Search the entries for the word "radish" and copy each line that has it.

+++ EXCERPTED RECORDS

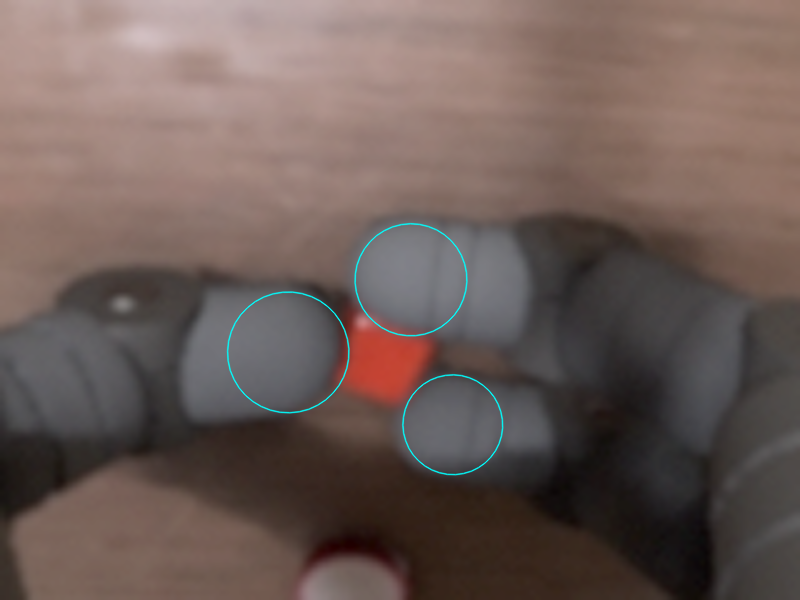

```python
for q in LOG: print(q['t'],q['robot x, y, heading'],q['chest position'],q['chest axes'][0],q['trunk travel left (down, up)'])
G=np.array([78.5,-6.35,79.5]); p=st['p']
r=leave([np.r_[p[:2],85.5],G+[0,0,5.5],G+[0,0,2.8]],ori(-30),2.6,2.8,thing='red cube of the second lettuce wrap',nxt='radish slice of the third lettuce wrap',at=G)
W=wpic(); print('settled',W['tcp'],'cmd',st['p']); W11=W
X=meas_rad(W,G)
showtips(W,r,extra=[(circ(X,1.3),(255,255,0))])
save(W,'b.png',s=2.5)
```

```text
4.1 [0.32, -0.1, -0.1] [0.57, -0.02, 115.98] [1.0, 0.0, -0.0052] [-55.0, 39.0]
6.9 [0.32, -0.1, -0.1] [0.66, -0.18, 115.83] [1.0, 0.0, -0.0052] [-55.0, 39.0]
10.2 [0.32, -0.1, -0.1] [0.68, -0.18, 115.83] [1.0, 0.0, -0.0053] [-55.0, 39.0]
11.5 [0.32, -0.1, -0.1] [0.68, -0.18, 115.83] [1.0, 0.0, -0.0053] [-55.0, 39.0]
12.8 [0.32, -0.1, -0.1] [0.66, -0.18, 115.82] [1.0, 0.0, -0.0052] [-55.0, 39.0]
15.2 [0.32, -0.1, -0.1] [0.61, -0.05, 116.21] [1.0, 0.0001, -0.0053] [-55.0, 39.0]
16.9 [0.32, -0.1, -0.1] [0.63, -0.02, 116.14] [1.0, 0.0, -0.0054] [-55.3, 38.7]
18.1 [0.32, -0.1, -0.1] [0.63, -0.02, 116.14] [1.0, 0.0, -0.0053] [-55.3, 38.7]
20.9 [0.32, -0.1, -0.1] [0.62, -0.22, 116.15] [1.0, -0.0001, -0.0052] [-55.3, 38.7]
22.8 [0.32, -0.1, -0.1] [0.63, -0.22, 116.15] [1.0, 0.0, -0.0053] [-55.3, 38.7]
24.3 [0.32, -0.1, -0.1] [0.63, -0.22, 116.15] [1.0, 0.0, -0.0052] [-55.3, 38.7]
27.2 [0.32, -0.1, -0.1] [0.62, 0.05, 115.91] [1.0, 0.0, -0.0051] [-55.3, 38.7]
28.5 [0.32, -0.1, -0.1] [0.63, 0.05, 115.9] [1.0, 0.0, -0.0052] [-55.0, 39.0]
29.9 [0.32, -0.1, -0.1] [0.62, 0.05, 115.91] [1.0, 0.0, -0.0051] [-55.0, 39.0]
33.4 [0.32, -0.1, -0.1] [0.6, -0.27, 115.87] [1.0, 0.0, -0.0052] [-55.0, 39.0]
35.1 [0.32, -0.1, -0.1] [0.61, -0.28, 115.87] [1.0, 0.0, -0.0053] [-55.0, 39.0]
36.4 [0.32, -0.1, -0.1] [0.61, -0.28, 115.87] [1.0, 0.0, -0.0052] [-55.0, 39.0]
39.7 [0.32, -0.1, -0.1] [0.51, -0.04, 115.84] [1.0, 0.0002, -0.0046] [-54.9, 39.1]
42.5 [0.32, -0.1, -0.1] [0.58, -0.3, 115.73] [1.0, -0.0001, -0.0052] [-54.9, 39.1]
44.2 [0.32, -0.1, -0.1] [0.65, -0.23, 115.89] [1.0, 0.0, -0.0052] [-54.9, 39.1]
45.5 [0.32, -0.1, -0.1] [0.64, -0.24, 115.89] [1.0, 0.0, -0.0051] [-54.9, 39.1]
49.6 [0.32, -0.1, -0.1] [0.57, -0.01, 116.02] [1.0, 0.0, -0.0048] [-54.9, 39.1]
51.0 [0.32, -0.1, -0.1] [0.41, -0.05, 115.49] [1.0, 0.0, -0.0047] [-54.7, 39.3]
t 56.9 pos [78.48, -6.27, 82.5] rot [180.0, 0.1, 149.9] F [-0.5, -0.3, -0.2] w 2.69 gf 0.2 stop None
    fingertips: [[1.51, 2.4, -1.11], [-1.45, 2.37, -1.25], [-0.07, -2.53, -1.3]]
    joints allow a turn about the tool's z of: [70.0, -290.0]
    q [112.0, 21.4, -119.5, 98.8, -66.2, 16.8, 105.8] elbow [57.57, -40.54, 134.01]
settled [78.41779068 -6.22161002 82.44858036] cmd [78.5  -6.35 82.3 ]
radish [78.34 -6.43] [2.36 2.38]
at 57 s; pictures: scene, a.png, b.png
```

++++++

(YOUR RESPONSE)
r=leave([np.r_[p[:2],85.5],G+[0,0,5.5],G+[0,0,2.8]],ori(-30),2.6,2.8,thing='red cube of the second lettuce wrap',nxt='radish slice of the third lettuce wrap',at=G)
radish [78.34 -6.43] [2.36 2.38]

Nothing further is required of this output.